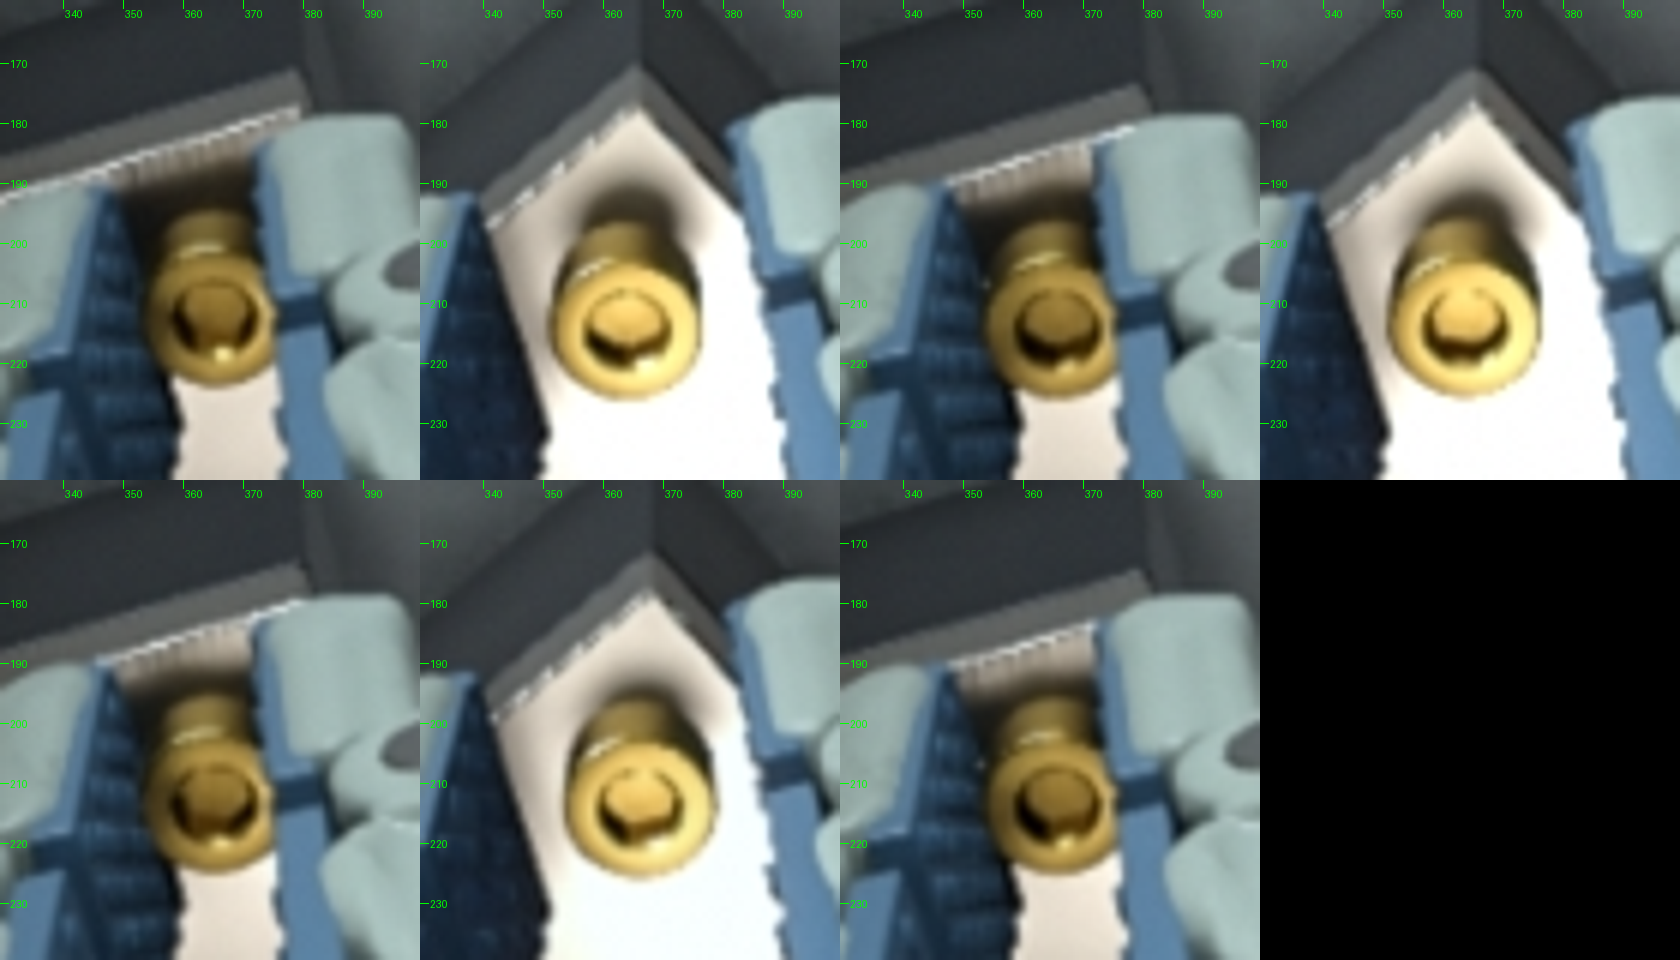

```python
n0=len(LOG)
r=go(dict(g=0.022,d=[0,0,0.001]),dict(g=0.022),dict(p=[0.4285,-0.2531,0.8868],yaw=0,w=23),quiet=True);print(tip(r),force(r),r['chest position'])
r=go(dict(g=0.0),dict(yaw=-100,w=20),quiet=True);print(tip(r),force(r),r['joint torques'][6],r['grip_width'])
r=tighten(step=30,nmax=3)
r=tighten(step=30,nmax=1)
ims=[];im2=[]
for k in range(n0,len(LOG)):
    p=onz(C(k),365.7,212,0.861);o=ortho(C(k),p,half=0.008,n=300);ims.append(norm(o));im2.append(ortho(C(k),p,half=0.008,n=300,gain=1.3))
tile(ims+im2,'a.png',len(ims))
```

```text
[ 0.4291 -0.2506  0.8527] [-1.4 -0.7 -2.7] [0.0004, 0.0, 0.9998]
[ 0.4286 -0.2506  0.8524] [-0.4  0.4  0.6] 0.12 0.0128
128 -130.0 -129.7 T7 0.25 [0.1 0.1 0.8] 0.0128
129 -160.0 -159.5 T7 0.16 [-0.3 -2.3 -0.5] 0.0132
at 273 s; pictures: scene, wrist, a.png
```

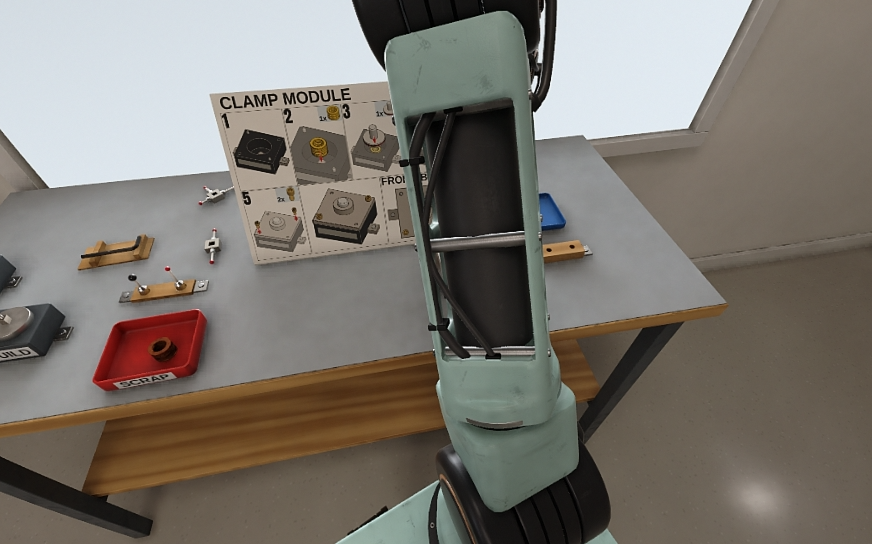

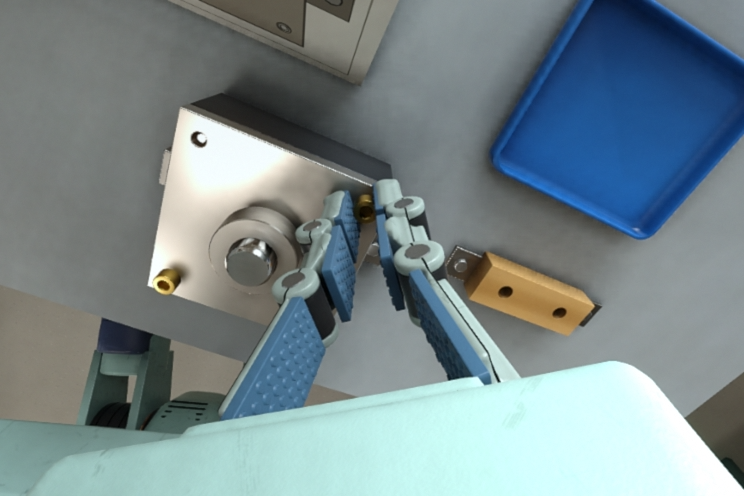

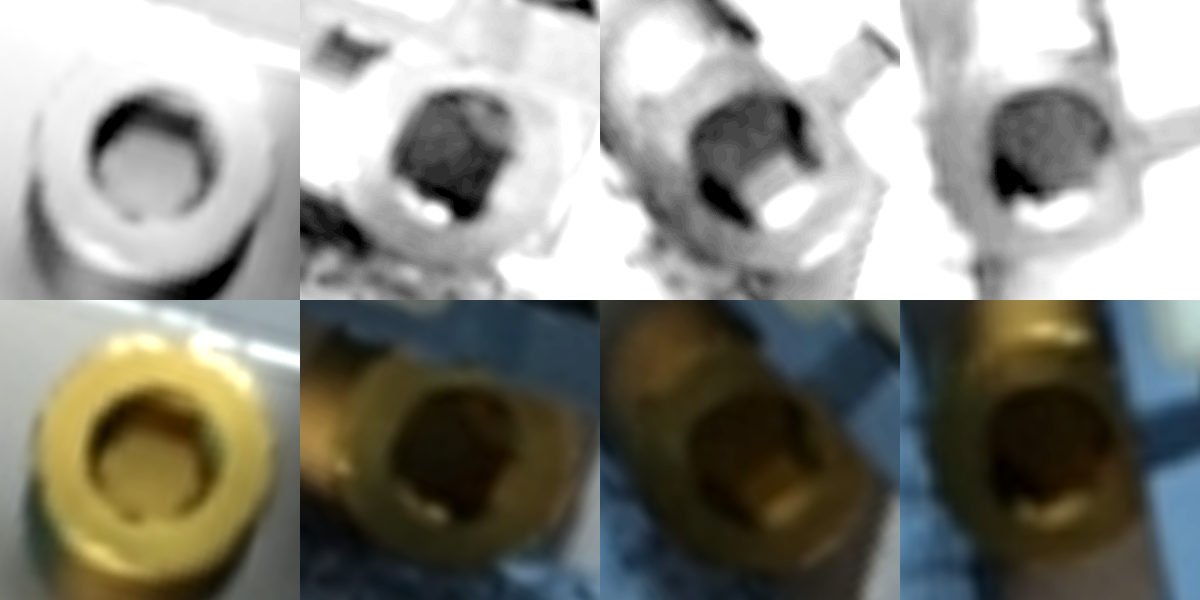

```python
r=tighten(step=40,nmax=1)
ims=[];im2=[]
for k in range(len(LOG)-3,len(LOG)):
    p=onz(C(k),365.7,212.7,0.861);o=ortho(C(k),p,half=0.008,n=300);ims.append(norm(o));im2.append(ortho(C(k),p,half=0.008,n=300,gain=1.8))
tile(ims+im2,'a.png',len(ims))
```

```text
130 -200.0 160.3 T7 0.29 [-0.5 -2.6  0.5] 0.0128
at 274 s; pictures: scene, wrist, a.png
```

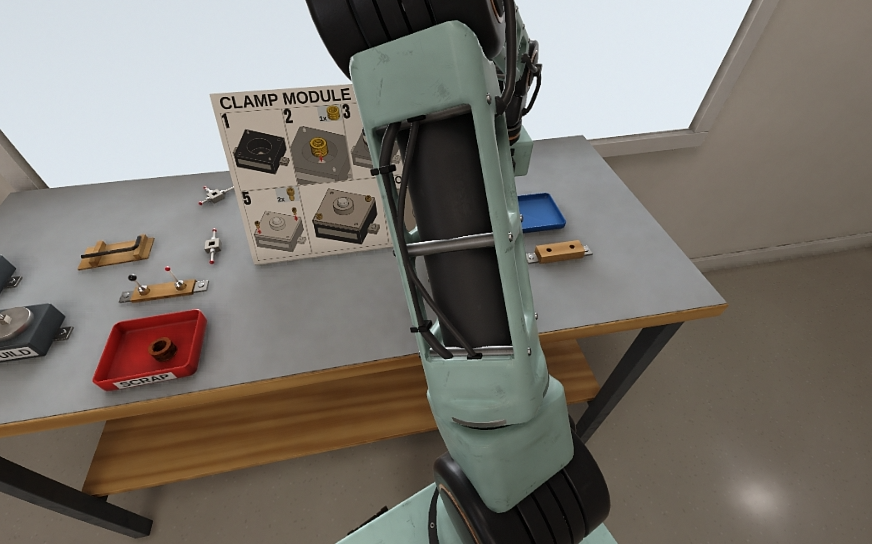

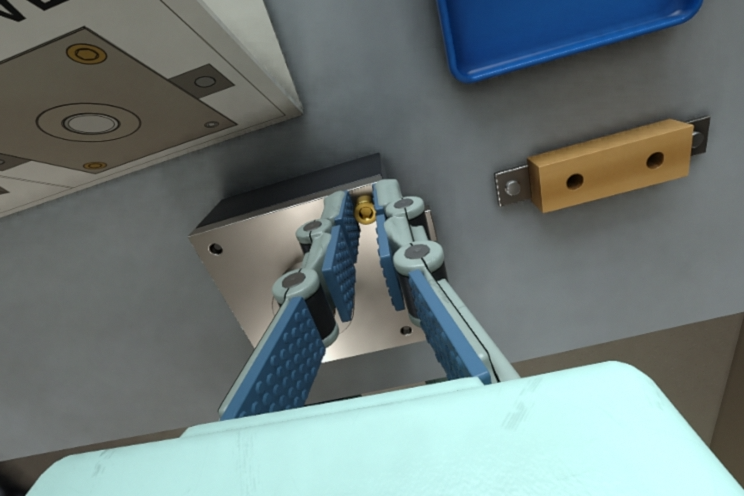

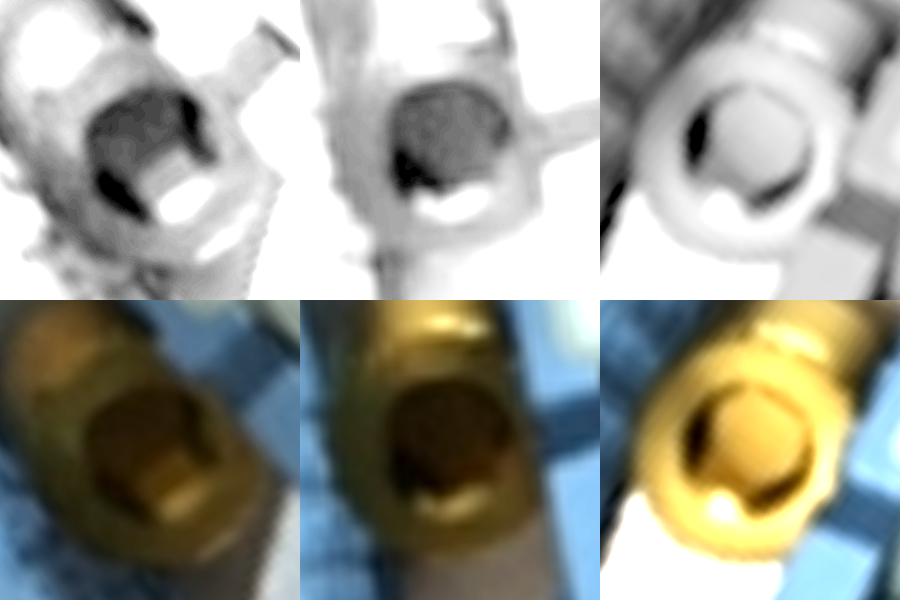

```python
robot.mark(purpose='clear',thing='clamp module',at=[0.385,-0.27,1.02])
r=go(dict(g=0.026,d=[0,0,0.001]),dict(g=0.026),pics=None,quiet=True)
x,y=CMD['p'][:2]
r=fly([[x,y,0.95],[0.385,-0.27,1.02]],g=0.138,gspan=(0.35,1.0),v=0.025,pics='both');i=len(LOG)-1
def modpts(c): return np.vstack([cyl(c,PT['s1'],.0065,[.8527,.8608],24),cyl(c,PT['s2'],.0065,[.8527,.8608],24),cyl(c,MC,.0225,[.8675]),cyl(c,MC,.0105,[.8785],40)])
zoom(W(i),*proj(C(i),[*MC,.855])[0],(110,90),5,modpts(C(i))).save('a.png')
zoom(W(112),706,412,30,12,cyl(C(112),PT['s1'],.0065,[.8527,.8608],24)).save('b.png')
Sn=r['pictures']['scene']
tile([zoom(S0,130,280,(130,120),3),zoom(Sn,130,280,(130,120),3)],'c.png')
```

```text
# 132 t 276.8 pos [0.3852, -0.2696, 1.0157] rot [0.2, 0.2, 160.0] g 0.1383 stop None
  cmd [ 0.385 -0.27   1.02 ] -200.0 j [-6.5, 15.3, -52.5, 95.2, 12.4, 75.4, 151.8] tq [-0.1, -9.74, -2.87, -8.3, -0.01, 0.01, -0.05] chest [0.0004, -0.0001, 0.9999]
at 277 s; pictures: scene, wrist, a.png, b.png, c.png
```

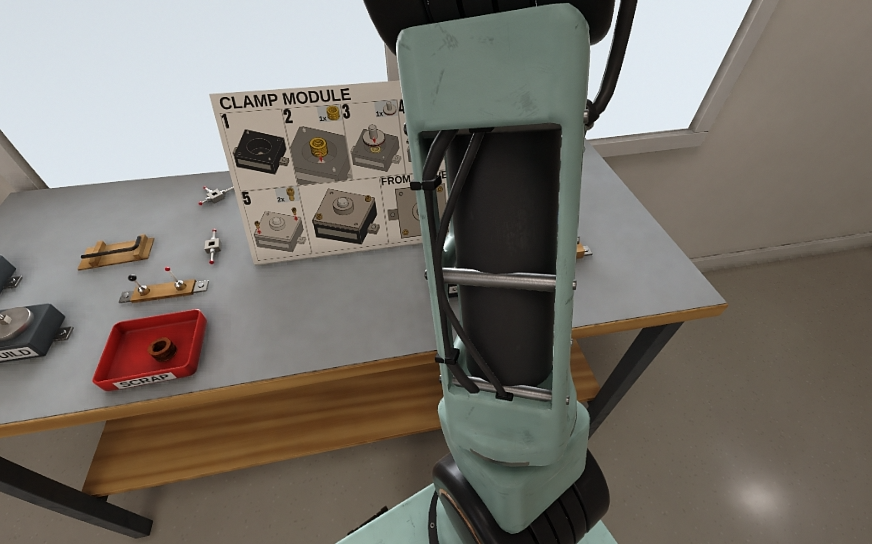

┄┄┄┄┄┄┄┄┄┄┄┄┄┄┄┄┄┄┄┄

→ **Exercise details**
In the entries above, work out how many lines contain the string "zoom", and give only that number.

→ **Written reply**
3